Second Department of Internal Medicine, Wakayama Medical University, Wakayama, Japan.
Research and Development Center, Zeon Corporation, Toyama, Japan.
Gastrointest Endosc. 2021 Nov;94(5):999-1008.e1. doi: 10.1016/j.gie.2021.06.014. Epub 2021 Jun 25.
EUS-guided hepaticogastrostomy (EUS-HGS) is associated with high rates of adverse events. The present study evaluated the feasibility of a newly designed stent equipped with a dilatation and antimigration system for EUS-HGS in phantom and animal models.
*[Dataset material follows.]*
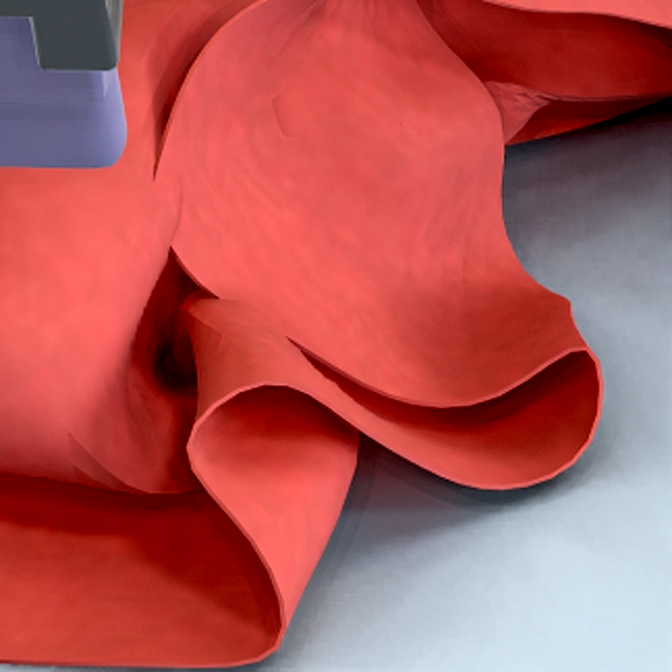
The newly designed stent was a partially covered laser-cut stent with antimigration anchoring hooks and a thin tapered tip (7.2F). The feasibility of these stents for biliary obstruction was compared with that of conventional stents. Evaluated outcomes were resistance force to migration in phantom and ex vivo models, rates of technical success and adverse events, and histology in an in vivo model.
The resistance forces on the distal (3.59 vs 1.73 N and 6.21 vs 1.74 N) and proximal (3.58 vs 1.5 N and 5.97 vs 1.67 N) sides in phantom and ex vivo models were significantly higher for hook stents than for conventional stents. Although EUS-HGS was successfully performed in all cases with both stents (100% [10/10] vs 100% [8/8]), the success rate of EUS-HGS without using a fistulous tract dilation device was significantly higher with hook stents (100% [10/10]) than with conventional stents (13% [1/8]). No adverse events occurred with either stent. Pathologic examination showed adhesion between the stomach and liver.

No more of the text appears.